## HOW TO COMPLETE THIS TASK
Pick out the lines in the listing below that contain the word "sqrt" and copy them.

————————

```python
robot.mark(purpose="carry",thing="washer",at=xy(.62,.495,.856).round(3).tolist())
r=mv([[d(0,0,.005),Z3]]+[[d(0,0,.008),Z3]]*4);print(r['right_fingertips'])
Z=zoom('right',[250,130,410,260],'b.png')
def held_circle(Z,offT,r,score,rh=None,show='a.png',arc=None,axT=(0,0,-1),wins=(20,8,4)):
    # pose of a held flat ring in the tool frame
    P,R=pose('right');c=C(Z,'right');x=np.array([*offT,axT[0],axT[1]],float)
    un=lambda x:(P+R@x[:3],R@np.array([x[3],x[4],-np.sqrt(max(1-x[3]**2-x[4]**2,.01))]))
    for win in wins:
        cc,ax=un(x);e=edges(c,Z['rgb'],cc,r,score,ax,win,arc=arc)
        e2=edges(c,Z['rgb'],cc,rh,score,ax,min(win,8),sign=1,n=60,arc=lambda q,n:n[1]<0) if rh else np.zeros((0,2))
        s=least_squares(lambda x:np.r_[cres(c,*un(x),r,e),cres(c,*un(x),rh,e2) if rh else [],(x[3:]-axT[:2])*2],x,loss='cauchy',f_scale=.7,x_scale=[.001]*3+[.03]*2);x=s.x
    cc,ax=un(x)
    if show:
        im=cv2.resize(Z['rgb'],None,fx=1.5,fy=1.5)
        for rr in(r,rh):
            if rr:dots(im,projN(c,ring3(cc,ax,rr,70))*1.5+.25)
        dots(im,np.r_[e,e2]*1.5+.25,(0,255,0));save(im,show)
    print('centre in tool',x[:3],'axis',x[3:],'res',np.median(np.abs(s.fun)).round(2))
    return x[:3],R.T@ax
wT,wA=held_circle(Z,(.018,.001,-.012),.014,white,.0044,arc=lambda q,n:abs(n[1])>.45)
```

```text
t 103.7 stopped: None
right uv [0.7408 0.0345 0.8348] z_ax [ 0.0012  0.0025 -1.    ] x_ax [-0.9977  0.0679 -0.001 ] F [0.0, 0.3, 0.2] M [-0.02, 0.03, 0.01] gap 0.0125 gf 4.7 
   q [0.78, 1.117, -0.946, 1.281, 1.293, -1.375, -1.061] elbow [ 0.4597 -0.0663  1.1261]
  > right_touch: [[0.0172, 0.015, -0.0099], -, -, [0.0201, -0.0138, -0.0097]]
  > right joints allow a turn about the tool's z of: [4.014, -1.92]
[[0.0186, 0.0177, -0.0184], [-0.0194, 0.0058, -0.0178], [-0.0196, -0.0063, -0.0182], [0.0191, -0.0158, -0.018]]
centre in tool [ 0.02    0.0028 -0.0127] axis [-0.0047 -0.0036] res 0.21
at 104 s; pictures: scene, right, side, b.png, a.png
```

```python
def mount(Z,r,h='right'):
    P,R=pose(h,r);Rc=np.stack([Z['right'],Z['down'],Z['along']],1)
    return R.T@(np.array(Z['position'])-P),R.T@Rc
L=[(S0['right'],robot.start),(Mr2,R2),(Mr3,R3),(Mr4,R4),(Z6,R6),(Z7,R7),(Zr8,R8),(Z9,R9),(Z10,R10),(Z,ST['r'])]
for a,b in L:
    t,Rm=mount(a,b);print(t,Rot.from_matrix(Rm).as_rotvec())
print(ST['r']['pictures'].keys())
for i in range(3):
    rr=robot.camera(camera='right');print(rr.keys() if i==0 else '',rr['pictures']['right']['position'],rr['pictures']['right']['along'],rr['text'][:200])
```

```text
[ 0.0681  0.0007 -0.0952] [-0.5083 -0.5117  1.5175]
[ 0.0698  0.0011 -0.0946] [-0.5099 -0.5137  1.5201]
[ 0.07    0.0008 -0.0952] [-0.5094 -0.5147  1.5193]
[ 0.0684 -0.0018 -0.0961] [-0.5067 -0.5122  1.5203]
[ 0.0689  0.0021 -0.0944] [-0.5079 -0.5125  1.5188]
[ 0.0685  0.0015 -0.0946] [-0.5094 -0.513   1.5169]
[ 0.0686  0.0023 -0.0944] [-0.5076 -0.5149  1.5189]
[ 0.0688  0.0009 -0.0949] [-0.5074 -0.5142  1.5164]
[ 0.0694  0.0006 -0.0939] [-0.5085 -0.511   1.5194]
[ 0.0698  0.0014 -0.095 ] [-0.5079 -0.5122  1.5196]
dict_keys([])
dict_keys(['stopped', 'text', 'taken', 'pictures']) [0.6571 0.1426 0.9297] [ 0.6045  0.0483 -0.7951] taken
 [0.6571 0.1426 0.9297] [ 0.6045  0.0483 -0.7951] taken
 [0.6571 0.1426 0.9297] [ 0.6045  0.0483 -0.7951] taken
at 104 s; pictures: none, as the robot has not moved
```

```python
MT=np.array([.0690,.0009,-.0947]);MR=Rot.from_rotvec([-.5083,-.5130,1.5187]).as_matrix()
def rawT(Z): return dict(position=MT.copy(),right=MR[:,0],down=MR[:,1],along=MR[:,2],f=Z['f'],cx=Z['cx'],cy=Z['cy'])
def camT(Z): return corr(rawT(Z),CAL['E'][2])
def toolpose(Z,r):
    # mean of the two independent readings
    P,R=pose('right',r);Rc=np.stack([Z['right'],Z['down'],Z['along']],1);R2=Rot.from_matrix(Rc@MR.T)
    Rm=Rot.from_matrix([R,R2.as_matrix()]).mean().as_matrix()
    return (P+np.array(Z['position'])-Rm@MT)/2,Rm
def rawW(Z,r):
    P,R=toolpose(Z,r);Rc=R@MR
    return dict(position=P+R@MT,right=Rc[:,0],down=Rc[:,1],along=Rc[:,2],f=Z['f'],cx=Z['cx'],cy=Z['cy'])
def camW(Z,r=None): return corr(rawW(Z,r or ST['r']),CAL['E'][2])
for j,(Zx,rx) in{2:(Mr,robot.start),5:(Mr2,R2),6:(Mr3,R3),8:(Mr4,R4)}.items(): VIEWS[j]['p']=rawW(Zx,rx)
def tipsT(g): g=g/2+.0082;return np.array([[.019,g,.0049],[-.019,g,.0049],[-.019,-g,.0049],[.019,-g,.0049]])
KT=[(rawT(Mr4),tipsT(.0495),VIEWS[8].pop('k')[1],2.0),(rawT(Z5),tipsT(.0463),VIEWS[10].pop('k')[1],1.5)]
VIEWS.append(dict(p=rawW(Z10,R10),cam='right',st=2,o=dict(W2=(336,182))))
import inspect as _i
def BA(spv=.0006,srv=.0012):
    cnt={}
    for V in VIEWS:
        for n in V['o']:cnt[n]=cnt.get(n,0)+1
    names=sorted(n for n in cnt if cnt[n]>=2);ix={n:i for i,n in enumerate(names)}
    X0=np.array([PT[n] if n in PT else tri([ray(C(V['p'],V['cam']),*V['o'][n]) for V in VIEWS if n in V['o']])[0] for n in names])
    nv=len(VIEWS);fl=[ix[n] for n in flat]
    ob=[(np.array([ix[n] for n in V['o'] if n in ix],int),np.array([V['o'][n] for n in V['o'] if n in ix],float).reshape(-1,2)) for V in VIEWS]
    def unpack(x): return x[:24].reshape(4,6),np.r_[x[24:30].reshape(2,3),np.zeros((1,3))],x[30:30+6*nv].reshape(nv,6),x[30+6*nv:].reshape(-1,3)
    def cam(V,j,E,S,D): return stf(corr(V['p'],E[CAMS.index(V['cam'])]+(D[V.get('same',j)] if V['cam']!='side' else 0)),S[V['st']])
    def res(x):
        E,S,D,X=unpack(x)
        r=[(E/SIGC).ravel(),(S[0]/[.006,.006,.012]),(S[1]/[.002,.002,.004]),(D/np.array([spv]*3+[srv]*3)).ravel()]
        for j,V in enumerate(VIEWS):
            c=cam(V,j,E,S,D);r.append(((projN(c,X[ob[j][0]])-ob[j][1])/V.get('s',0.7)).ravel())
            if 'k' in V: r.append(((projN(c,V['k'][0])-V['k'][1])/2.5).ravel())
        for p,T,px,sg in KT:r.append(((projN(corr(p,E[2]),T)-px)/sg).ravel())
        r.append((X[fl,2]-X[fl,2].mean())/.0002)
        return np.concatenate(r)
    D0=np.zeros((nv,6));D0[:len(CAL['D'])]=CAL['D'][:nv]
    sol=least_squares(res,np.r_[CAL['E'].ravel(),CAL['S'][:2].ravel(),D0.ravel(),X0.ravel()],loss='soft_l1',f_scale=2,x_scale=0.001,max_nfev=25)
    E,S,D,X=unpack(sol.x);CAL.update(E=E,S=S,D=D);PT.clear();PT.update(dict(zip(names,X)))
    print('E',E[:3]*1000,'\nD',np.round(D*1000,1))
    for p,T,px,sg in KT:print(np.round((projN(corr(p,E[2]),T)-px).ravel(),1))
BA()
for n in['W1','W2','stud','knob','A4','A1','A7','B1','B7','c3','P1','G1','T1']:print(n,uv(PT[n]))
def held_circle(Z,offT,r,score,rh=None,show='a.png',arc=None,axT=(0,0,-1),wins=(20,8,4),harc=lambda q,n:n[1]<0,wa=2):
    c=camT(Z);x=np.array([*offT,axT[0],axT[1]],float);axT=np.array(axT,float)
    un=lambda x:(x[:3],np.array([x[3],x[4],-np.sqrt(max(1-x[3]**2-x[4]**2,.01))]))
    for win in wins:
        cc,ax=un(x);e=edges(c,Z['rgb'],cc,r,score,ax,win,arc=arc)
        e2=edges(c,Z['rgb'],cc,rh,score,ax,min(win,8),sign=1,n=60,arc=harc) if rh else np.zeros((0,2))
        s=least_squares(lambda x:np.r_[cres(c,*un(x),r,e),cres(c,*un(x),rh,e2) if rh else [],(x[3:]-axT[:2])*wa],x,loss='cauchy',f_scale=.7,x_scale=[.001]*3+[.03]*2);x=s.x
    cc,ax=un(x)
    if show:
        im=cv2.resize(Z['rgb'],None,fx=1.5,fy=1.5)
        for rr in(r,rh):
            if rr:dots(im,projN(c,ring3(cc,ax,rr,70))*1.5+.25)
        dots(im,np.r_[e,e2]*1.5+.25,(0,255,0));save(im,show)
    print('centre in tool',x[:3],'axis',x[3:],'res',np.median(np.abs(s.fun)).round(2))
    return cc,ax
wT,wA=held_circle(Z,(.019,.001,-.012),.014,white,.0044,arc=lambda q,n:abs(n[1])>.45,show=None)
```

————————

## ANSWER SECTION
    un=lambda x:(P+R@x[:3],R@np.array([x[3],x[4],-np.sqrt(max(1-x[3]**2-x[4]**2,.01))]))
    un=lambda x:(x[:3],np.array([x[3],x[4],-np.sqrt(max(1-x[3]**2-x[4]**2,.01))]))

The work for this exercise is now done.